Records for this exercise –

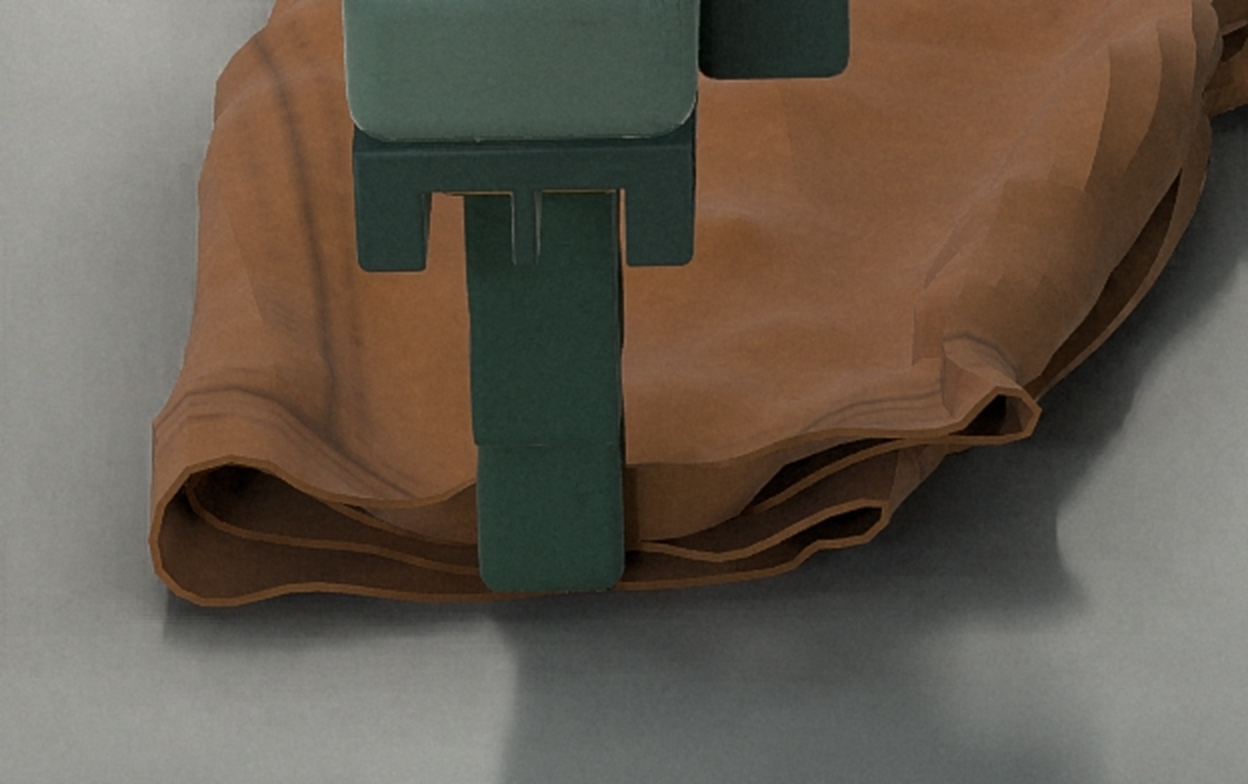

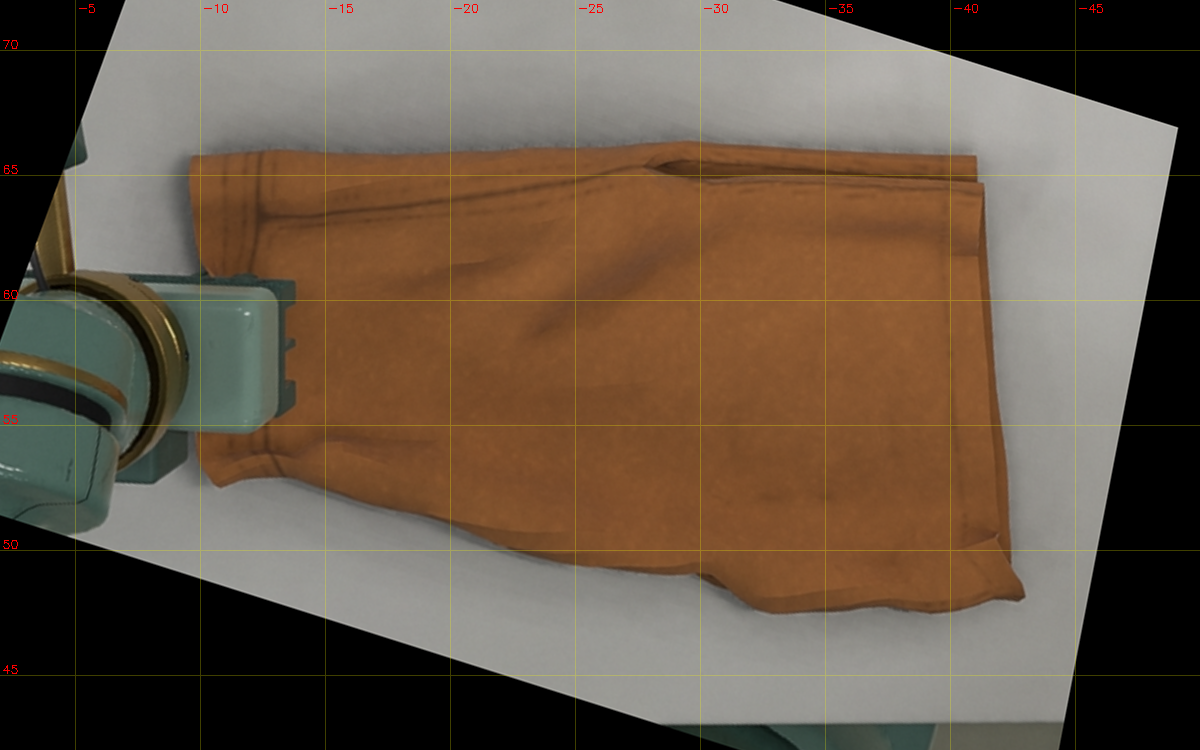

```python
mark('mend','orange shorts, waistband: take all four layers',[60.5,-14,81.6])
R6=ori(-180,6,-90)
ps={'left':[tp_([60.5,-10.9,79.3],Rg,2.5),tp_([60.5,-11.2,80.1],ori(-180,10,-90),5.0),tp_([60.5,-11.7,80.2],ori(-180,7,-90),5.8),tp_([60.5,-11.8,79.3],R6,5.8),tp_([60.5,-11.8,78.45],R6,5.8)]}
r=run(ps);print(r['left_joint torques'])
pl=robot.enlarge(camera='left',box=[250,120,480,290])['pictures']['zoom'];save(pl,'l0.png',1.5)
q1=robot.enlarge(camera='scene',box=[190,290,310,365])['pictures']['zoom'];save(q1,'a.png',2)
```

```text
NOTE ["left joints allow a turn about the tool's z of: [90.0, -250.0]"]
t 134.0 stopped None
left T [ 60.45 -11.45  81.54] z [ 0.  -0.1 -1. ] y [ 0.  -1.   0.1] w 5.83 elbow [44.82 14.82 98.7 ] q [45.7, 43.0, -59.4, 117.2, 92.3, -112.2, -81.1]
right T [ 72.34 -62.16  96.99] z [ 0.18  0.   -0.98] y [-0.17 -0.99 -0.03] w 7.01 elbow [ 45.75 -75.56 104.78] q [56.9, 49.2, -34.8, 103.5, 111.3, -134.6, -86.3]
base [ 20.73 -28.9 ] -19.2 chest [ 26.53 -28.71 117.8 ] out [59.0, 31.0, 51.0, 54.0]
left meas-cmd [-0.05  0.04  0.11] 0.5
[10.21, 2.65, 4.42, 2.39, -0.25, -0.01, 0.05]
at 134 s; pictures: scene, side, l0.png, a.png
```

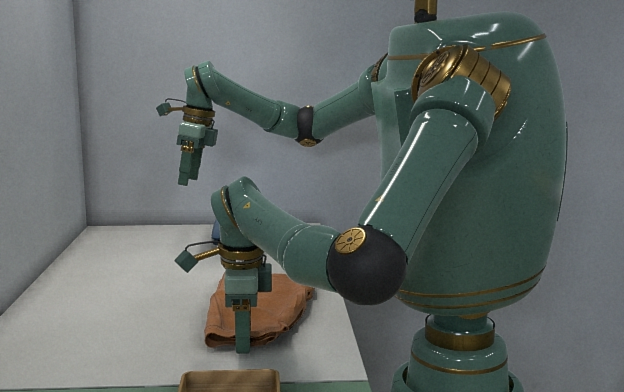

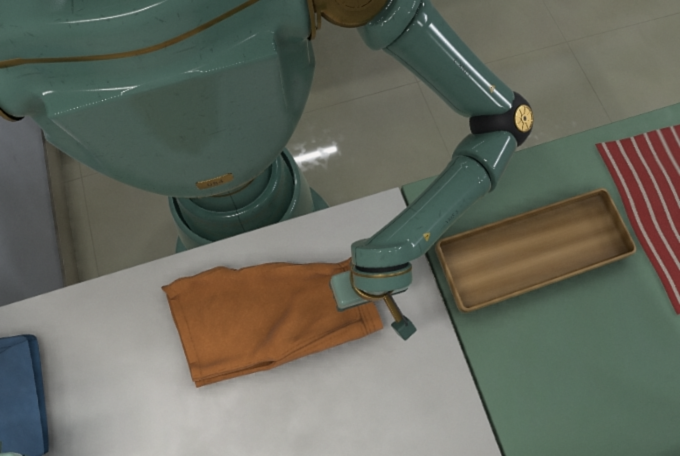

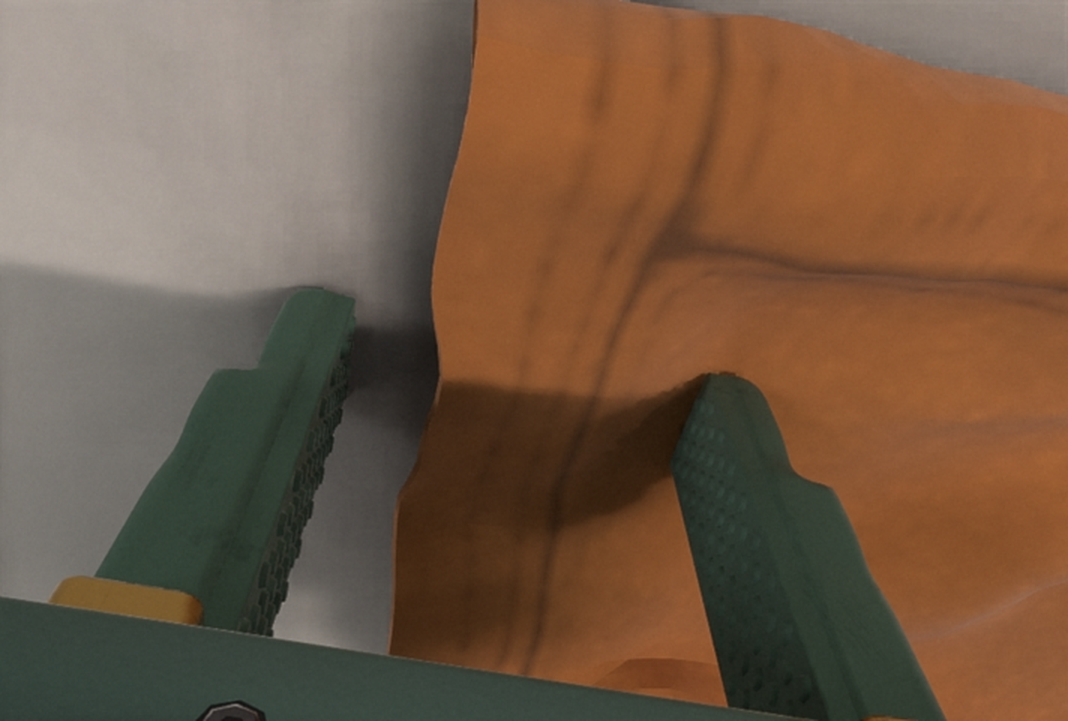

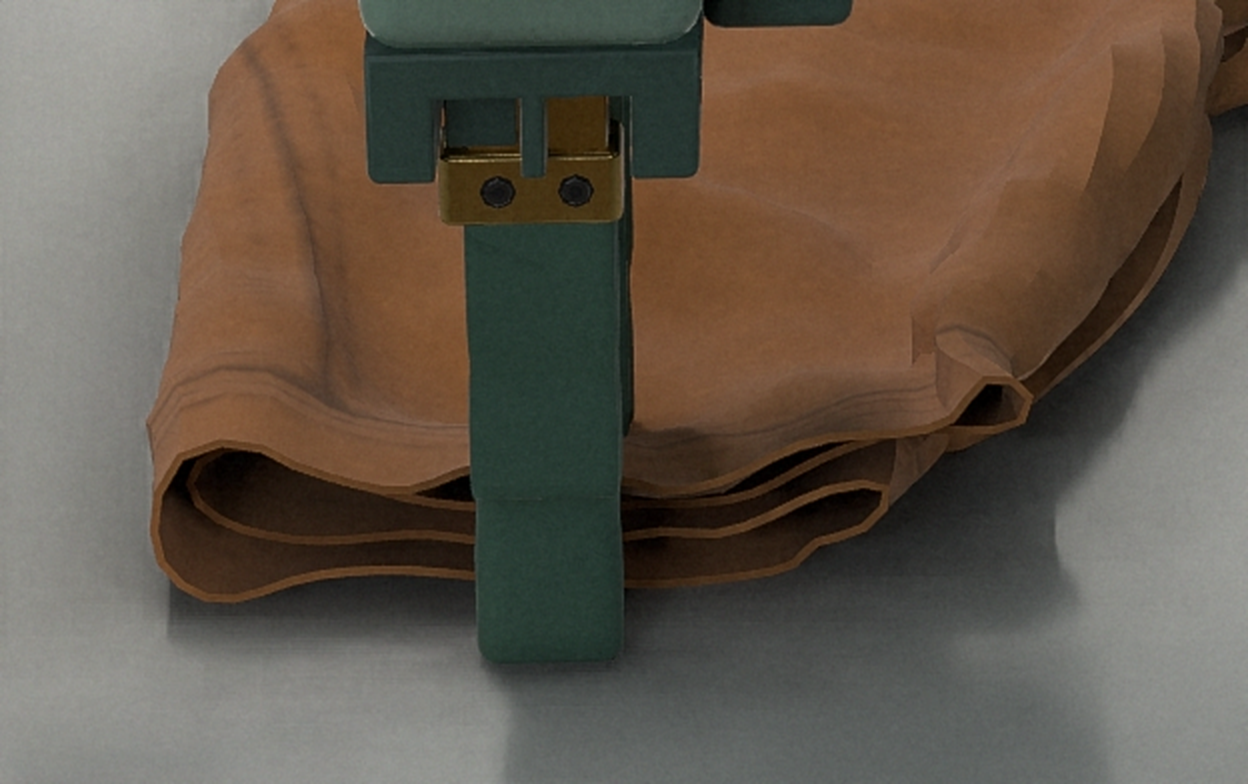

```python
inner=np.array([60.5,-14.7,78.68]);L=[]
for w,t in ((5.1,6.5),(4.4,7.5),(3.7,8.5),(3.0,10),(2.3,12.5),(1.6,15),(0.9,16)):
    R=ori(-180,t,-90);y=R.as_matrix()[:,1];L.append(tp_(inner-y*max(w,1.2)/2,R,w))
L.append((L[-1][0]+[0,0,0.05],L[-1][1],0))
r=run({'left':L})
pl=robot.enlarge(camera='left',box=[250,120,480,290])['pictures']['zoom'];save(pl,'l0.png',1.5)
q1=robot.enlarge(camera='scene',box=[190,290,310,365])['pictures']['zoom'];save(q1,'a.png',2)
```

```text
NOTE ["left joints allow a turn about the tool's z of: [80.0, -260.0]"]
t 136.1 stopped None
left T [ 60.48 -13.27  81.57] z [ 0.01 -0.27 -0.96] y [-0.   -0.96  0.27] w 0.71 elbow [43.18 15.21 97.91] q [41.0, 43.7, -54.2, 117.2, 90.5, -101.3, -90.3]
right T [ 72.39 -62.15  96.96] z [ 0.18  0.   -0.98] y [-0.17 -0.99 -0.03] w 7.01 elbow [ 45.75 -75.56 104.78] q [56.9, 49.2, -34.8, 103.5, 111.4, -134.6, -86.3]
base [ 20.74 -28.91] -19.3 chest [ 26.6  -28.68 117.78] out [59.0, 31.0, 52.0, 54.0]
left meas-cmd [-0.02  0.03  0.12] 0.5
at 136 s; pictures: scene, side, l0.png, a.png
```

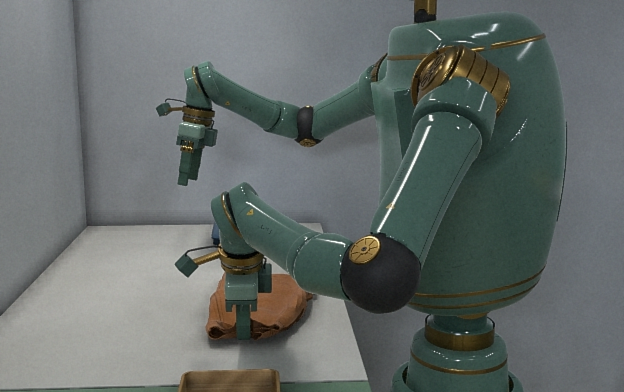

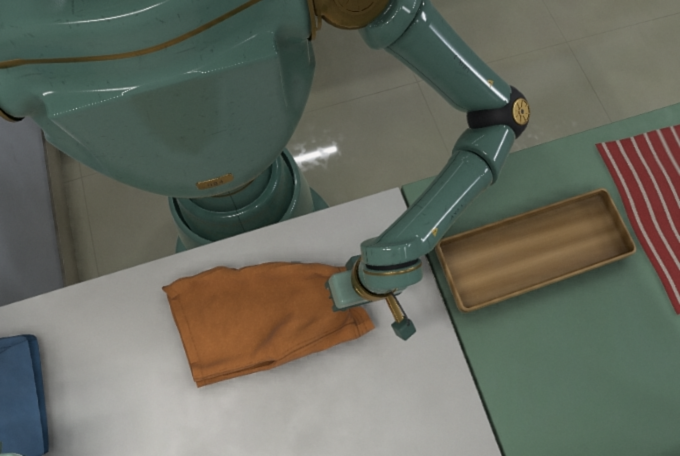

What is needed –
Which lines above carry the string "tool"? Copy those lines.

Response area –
NOTE ["left joints allow a turn about the tool's z of: [90.0, -250.0]"]
NOTE ["left joints allow a turn about the tool's z of: [80.0, -260.0]"]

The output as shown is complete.